11. Il incombe ainsi à l’autorité compétente qui prend une décision d’interdiction de retour d’indiquer dans quel cas susceptible de justifier une telle mesure se trouve l’étranger. Elle doit par ailleurs faire état des éléments de la situation de l’intéressé au vu desquels elle a arrêté, dans son principe et dans sa durée, sa décision, eu égard notamment à la durée de la présence de l’étranger sur le territoire français, à la nature et à l’ancienneté de ses liens avec la France et, le cas échéant, aux précédentes mesures d’éloignement dont il a fait l’objet. Elle doit aussi, si elle estime que figure au nombre des motifs qui justifie sa décision une menace pour l’ordre public, indiquer les raisons pour lesquelles la présence de l’intéressé sur le territoire français doit, selon elle, être regardée comme une telle menace. En revanche, si, après prise en compte de ce critère, elle ne retient pas cette circonstance au nombre des motifs de sa décision, elle n’est pas tenue, à peine d’irrégularité, de le préciser expressément.
12. En l’espèce, la décision contestée vise l’article L. 612-6 du code de l’entrée et du séjour des étrangers et du droit d’asile et mentionne l’absence de liens stables de l’intéressé en France tissés durant son maintien irrégulier sur le territoire depuis son arrivée moins de deux années auparavant, la circonstance qu’il n’a pas déjà fait l’objet d’une décision d’éloignement et qu’il constitue une menace pour l’ordre public. Si M. A conteste que sa présence constitue une menace pour l’ordre public, il ne nie pas avoir fait l’objet d’un placement en garde à vue pour des faits de recel de vol, en l’occurrence la possession d’un vélo préalablement volé. Ainsi qu’il a été dit au point 6 du présent jugement, il ne justifie d’aucune attache autre que sa femme sur le territoire français où il est entré moins de deux ans auparavant. Dans ces conditions, dès lors que M. A n’a bénéficié d’aucun délai de départ volontaire, la préfète de la Haute-Savoie devait, en l’absence de circonstances humanitaires, prononcer une interdiction de retour à son encontre. Ainsi, il n’a pas commis d’erreur manifeste d’appréciation en édictant l’interdiction de retour en litige.
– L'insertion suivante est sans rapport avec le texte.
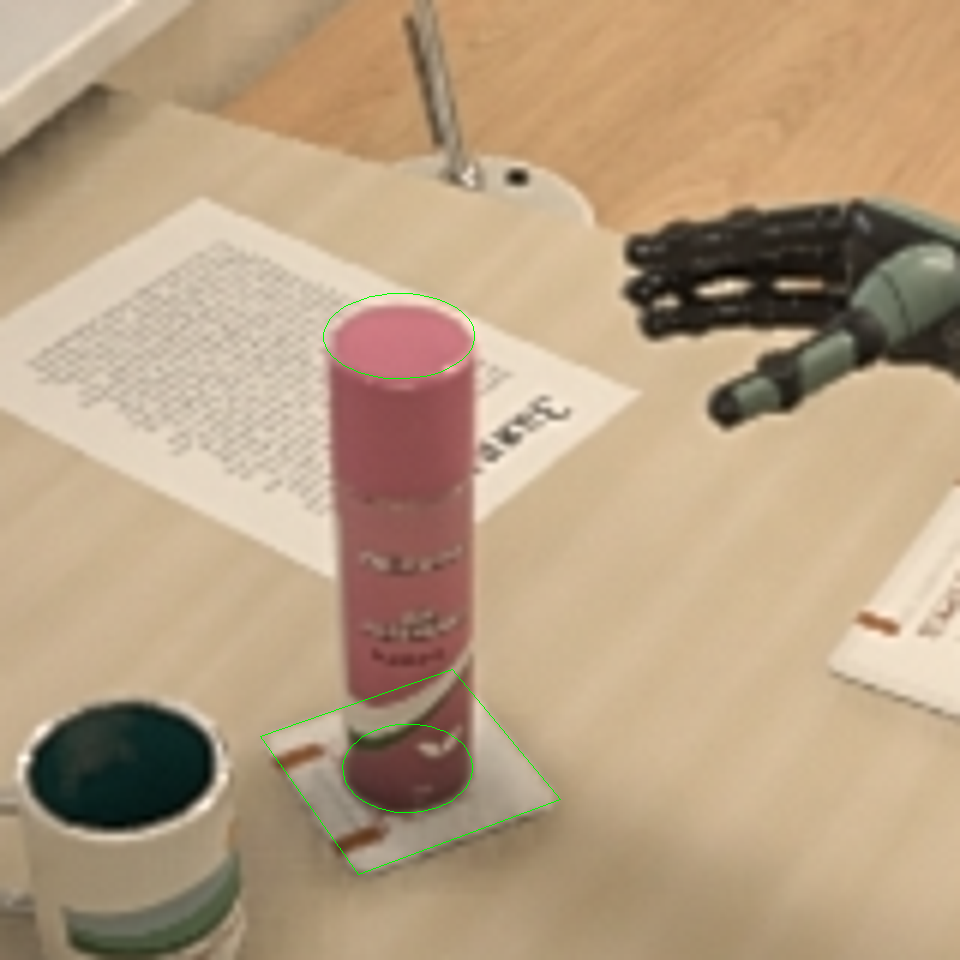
13. Il résulte de tout ce qui précède que les conclusions à fin d’annulation présentées par M. A doivent être rejetées, ainsi que, par voie de conséquence, ses conclusions à fin d’injonction et celles présentées sur le fondement des dispositions combinées de l’article L. 761-1 du code de justice administrative et de l’article 37 de la loi du 10 juillet 1991.
D E C I D E :
Article 1er : La requête de M. A est rejetée.
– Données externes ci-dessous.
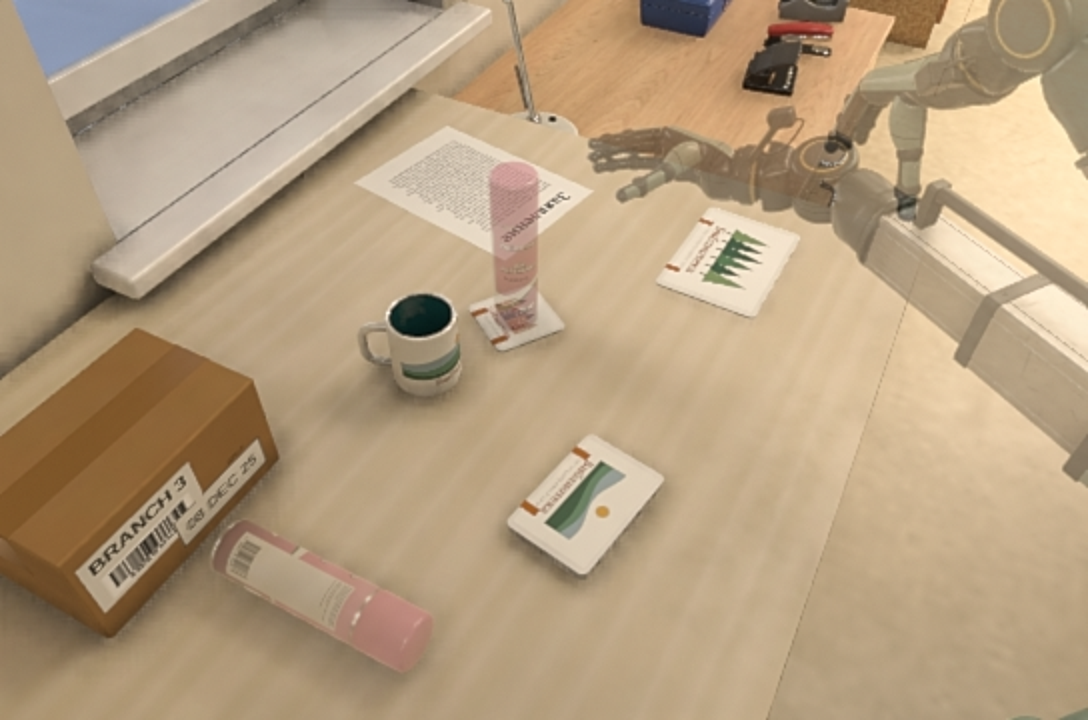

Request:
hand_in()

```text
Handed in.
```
Article 2 : Le présent jugement sera notifié à M. B A, à Me Blanc et à la préfète de la Haute-Savoie.
Délibéré après l’audience du 4 juillet 2025, à laquelle siégeaient :
M. L’Hôte, président,
M. Lefebvre, premier conseiller,
M. Ruocco-Nardo, premier conseiller.
Rendu public par mise à disposition au greffe le 25 juillet 2025.
Le rapporteur,
G. LEFEBVRE
Le président,
V. L’HÔTE
La greffière,
L. ROUYER
La République mande et ordonne à la préfète de la Haute-Savoie en ce qui la concerne et à tous commissaires de justice à ce requis en ce qui concerne les voies de droit commun contre les parties privées, de pourvoir à l’exécution de la présente décision.